Dudo que muchos actores con reivindicaciones y aspiraciones políticas pudieran negar la
dimensión política, en el sentido arendtiano, de las mismas; muy al contrario, me parece que ideas
afines están a la alza y sustentan en buena medida la acción ciudadana. Creo también que es imposible
y absurdo prescindir de la dimensión de satisfacción de necesidades biológicas cuando pensamos en los
sistemas políticos deseables y en los movimientos sociales. Sin embargo, el aislamiento de “lo político”
propuesto por Arendt tiene su contribución específica al ofrecer criterios para el juicio y la acción. Así
sucede, por ejemplo, cuando nos convencemos de que el mundo, con sus espacios, objetos, condiciones
y mecanismos para ejercer la política, es algo que debe construirse, mantenerse y salvarse de la
destrucción. Así sucede si consideramos preocupante el que “los hombres se han convertido en
completamente privados, es decir, han sido desposeídos de ver y oír a los demás, de ser vistos y oídos
por ellos” (ibídem: 77)” y ello nos lleva a concluir que, sin espacios de convergencia entre diferentes
clases, culturas e ideologías – o incluso entre vecinos anónimos –, la política es impracticable entre
ellos.
Si contamos con las concepciones arendtianas de política y poder, resulta imposible perder de
vista que “quienquiera que, por las razones que sean, se aísla y no participa en este estar unidos, sufre
la pérdida de poder y queda impotente, por muy grande que sea su fuerza y muy válidas sus razones”
(2005: 227), y que las únicas manifestaciones de política sustanciosa y duradera – sean meros destellos,
o grandes procesos que involucren a naciones enteras – sólo ocurren cuando las personas se organizan
para pensar y construir un mundo propio donde habitar en creativa libertad.
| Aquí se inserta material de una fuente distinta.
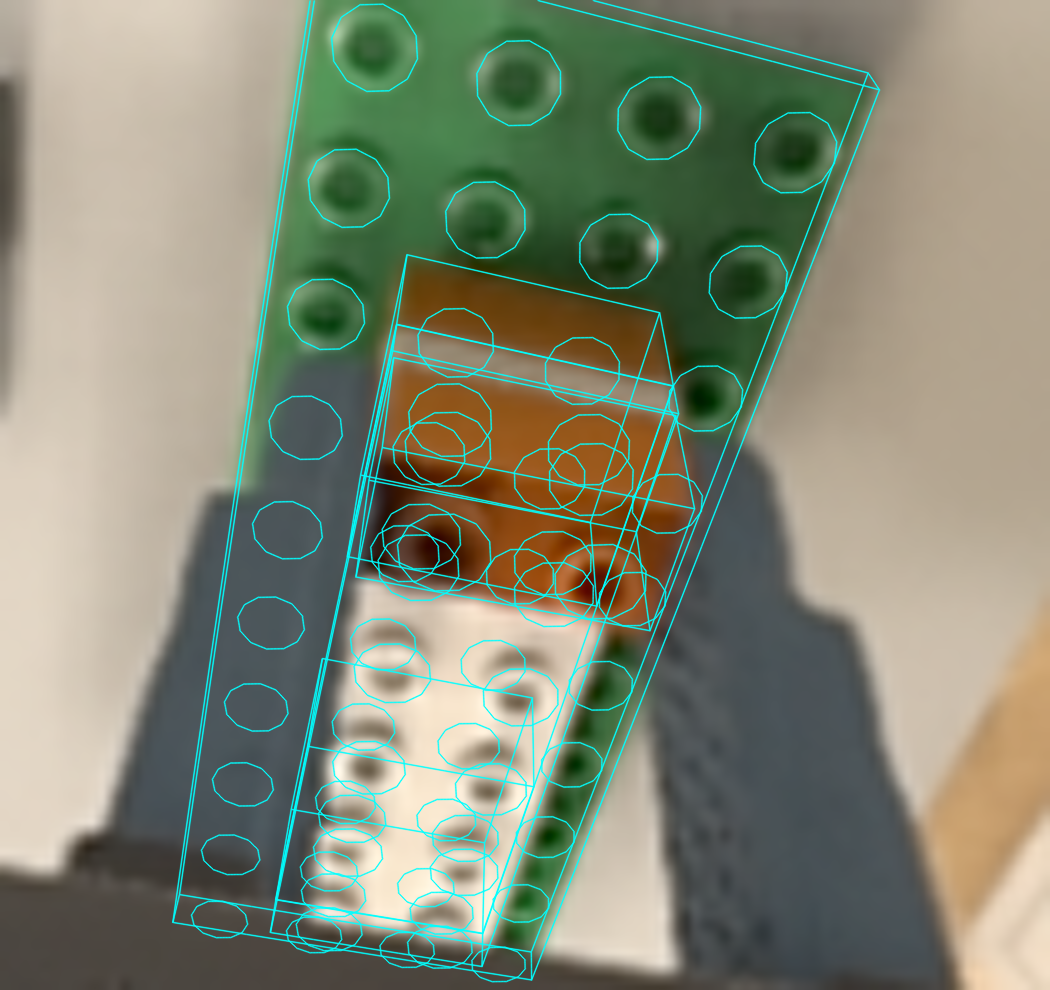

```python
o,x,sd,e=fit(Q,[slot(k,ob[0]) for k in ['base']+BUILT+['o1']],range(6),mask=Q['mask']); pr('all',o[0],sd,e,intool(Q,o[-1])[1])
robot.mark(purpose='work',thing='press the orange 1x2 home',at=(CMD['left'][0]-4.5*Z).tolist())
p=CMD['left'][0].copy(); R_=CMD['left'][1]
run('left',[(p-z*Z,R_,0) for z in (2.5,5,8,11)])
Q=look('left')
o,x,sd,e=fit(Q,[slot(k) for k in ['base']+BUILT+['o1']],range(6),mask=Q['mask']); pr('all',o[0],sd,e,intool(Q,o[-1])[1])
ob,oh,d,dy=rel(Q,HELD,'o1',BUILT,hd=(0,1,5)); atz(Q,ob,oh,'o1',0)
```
Si pensamos así, tenemos
siempre presente que cualquier actividad libre y creadora desempeñada en el ámbito público, sin
necesidad de otra legitimidad, e independientemente de su dominio o tamaño, engendra poder,
construye un mundo y no es susceptible de desmoronarse fácilmente.

BIBLIOGRAFÍA

ARENDT, Hannah, La condición humana, Barcelona: Paidós, [1958] 2005.


_______________, Sobre la revolución, Madrid: Alianza, [1963] 2004.
_______________, La vida del espíritu. Barcelona: Paidós, [1978] 2002.
_______________, De la historia a la acción. Barcelona: Paidós I.C.E./U.A.B, [1995] 1999.
_______________, ¿Qué es la política? Barcelona: Paidós I.C.E/U.A.B., 2001.